I suspect that I dredged up that particular twist (surgery rather than childbirth) because I’d recently had a conversation with a friend of mine about surgery. She’d planned on a vaginal birth and had undergone many hours of labor before it was discovered that the baby was breech, leading to an unplanned caesarean section. She had been trying to describe how it felt, how cold and shaky she was going in to the c-section, because of the shock of the news and all of the adrenaline, fatigue, etc.

I immediately knew what she meant. Last year (which is the euphemism I use for the miscarriage, because no one likes the m-word, even though it was actually in 2011), lying there in the emergency room, I really believed that I was going to be able to go home before long. I believed that the hemorrhaging would stop and that my blood pressure would rebound. Part of me, I suppose, knew that surgery was a possibility — but between the denial that had led me to delay going into the hospital in the first place, and the vague reassurances of the rotating cast of nurses and doctors I’d seen through the night, the idea had just faded away into the Land of the Theoretical. And then, suddenly, I was headed into the operating room, being informed I’d have a breathing tube thanks to half a candy bar, being told to hand over my wedding ring and glasses to my husband.

I was so cold, so scared.

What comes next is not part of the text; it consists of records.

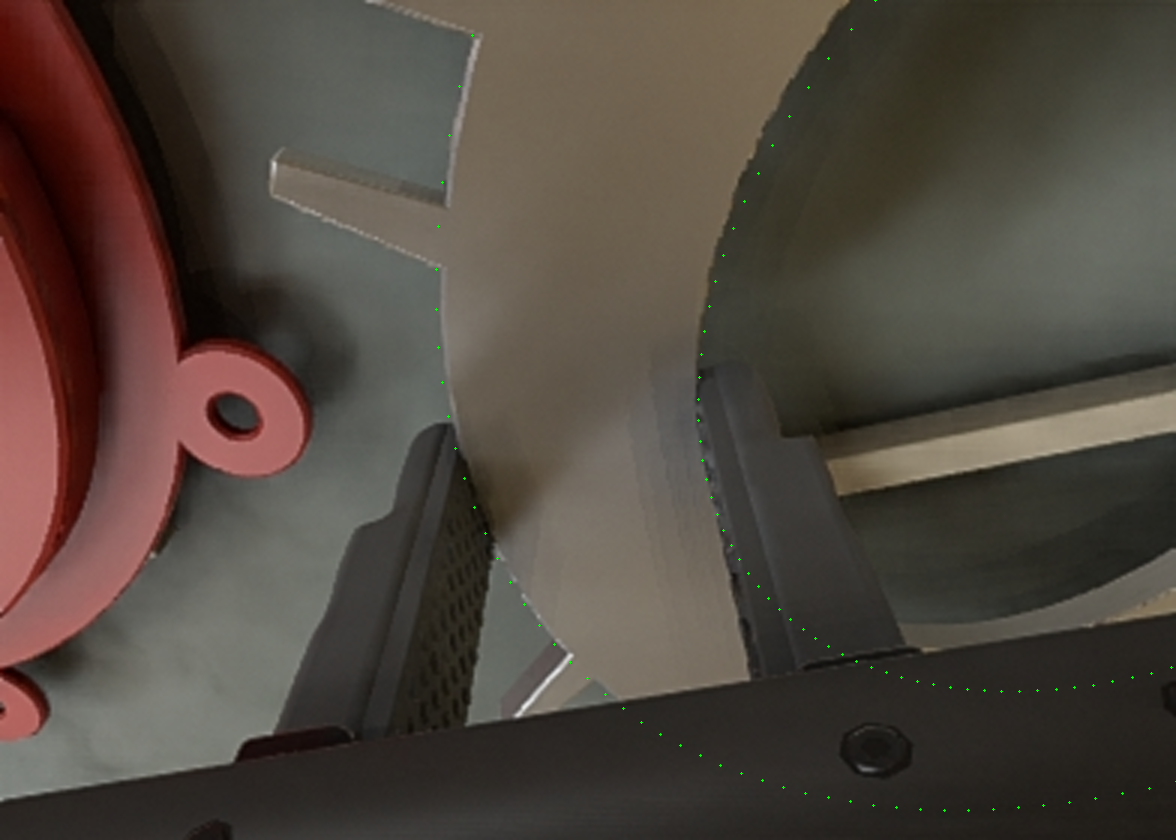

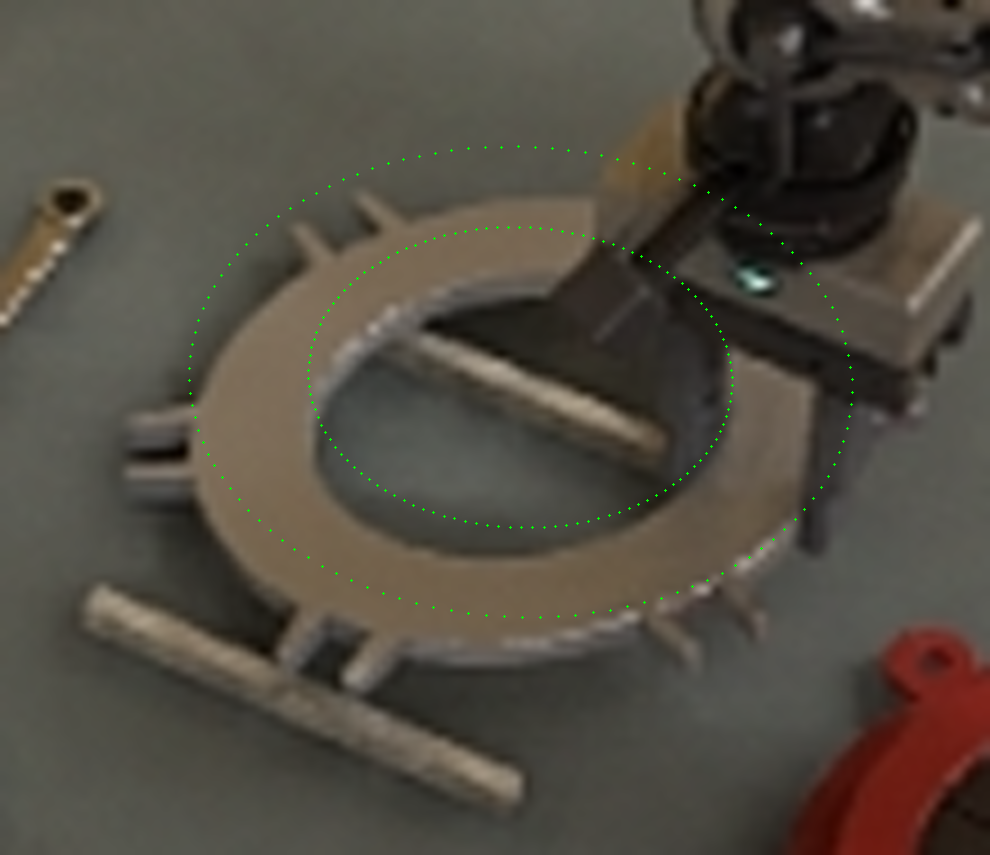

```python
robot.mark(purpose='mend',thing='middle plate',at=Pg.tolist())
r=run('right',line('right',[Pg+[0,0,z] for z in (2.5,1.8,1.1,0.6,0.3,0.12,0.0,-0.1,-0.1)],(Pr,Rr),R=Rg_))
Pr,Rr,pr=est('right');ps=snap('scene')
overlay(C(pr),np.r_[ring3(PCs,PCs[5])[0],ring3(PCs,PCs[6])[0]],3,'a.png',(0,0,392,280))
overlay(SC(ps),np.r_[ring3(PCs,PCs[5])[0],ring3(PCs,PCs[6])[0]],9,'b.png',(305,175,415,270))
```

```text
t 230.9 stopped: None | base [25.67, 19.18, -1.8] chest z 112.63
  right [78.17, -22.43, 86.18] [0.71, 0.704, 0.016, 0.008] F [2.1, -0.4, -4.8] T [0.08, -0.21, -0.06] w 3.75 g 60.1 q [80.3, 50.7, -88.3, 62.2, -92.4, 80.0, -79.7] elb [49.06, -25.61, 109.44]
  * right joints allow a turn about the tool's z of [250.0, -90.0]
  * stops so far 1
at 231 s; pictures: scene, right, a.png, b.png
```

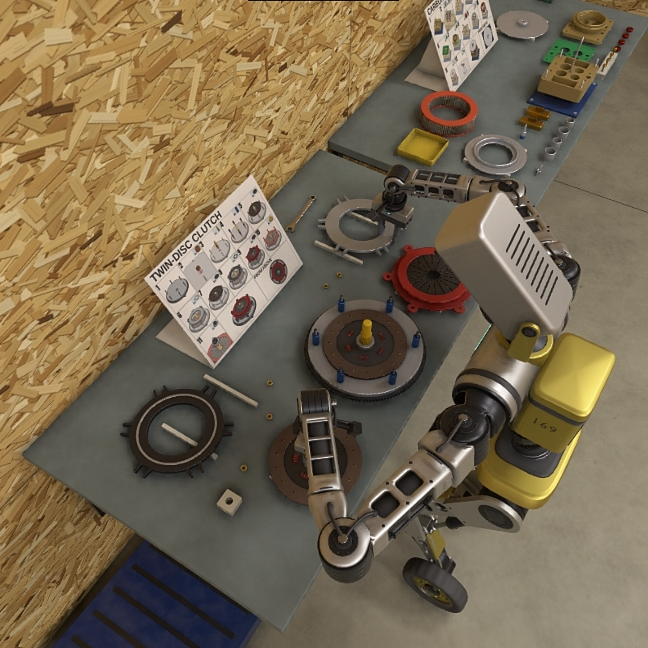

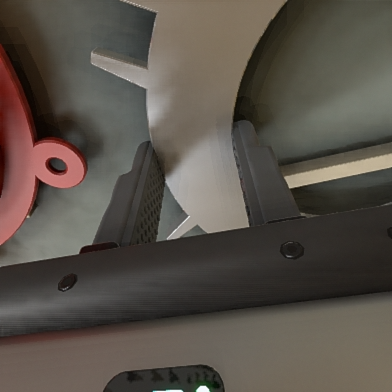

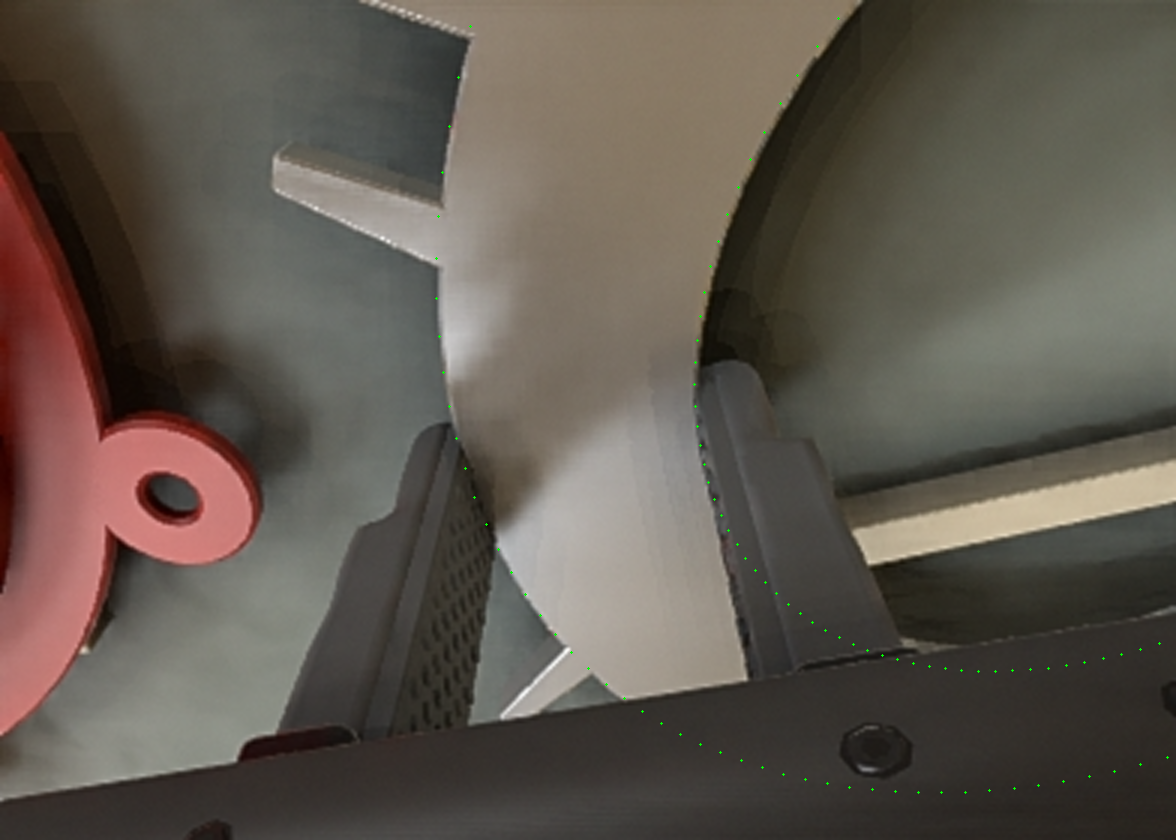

I remember thinking about dying (they don’t tell you to remove all metal from your body because they don’t like accessories). I am pretty sure I prayed; I probably tried to bargain with God, but I don’t remember what I promised. As they wheeled me into the room with the blinding lights and moved me from the stretcher to the table, I was shaking from head to foot so hard that I’m pretty sure I was coming off the table. And sure, part of it was sheer fear of the unknown; I’d never had any sort of surgery more serious than a wisdom tooth extraction. But a lot of it, I think, was being hit with the unexpected — the unimaginable — while already drowning in exhaustion and pain.

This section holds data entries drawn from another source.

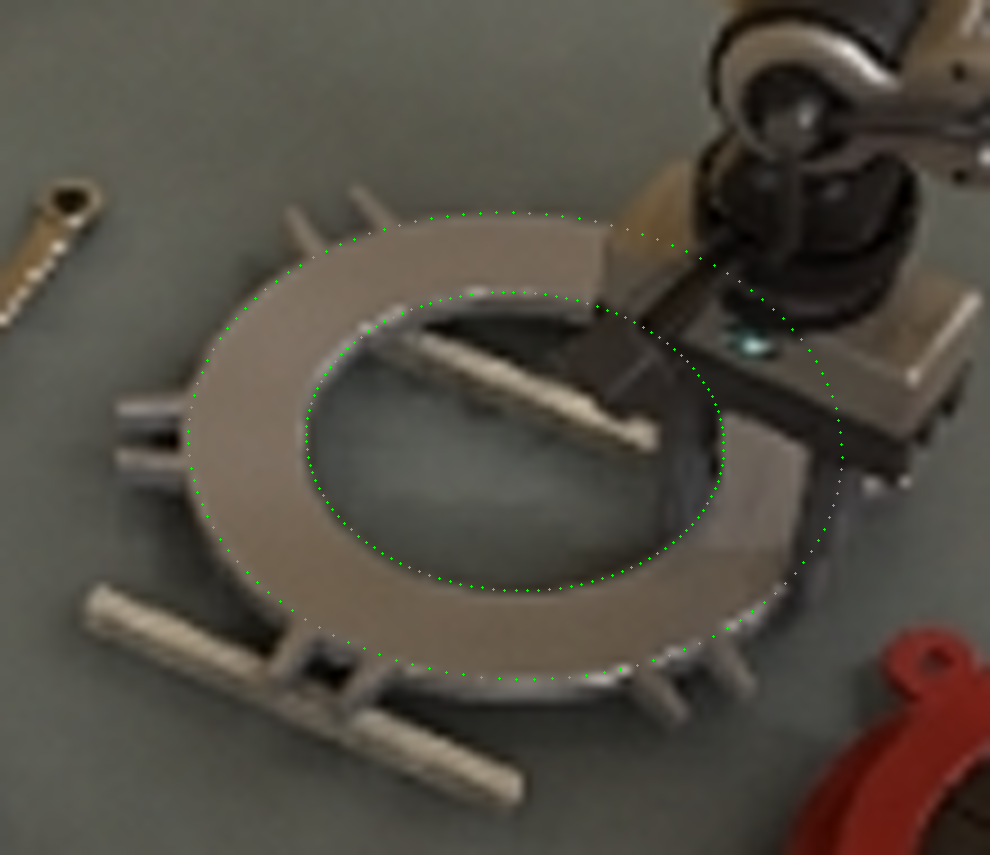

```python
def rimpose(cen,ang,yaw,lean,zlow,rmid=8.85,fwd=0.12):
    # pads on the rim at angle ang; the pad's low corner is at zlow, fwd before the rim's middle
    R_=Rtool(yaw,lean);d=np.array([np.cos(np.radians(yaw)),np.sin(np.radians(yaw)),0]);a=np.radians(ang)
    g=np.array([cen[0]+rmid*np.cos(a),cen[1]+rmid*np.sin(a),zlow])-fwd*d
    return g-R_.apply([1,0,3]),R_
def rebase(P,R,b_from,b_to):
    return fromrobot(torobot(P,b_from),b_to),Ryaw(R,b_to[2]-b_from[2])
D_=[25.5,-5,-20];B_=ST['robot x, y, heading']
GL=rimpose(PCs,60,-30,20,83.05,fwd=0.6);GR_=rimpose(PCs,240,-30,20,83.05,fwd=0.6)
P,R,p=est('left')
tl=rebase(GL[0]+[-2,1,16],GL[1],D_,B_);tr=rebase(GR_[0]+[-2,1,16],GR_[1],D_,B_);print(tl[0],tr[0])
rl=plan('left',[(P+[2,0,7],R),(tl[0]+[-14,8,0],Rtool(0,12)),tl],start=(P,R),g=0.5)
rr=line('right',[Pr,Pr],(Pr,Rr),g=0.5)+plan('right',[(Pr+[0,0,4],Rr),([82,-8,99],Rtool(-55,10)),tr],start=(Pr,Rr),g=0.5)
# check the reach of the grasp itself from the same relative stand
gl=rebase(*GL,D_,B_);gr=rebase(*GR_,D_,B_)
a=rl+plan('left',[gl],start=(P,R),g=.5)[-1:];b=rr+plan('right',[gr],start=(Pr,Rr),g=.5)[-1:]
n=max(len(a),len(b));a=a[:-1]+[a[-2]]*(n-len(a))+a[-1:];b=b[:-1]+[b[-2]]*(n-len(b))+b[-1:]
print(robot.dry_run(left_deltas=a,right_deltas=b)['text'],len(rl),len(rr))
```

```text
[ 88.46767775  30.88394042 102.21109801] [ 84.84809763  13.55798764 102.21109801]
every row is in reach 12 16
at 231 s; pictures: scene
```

I’m within days or weeks of giving birth, and I don’t feel scared about that at all — I really don’t. (At least not on a conscious level.) I’m not planning on a surgical birth, but I know it could happen. These things do, sometimes. And if you asked me, I’d tell you that I’m at peace with that possibility, that I’ll be okay with it — and that’s true, on a philosophical level. Ultimately, whatever needs to happen for a healthy baby is fine, and I’m not going to beat myself up if I can’t deliver naturally, or if I can’t breastfeed, etc. etc. etc. But I’d be lying if I said that the thought didn’t scare me, on a much less rational level. I reckon it’s something in the same ballpark as PTSD — not that I’m trying to compare an emergency D&C to being in a war zone, of course, but I bet it’s a similar sort of thing. Heck, the bright light at my dentist’s office gave me the heeby-jeebies. I’ve read enough books with wounded-warrior archetypes to recognize that sort of thing when I experience it.

Any book or website about this whole birth thing will tell you that it’s best to be mentally prepared for a lot of different possibilities. The part of my brain that thinks has paid attention to this advice and has rehearsed for the possibility of a lot of things I’m not expecting. I’m not sure if the part of my brain that feels can really get that memo ahead of time.

No matter what, though, I think I can probably rest easy knowing that I’m not likely to be getting prepped for surgery on a windy playground. 🙂

[Ed. note: I was going to put a thumbnail of some OR lights in this post, just to add a little visual pizzazz — but I kid you not, when I ran the Google Image Search, it gave me a stomachache. Good grief. It’s been sixteen months. You’d think I could get over it already.]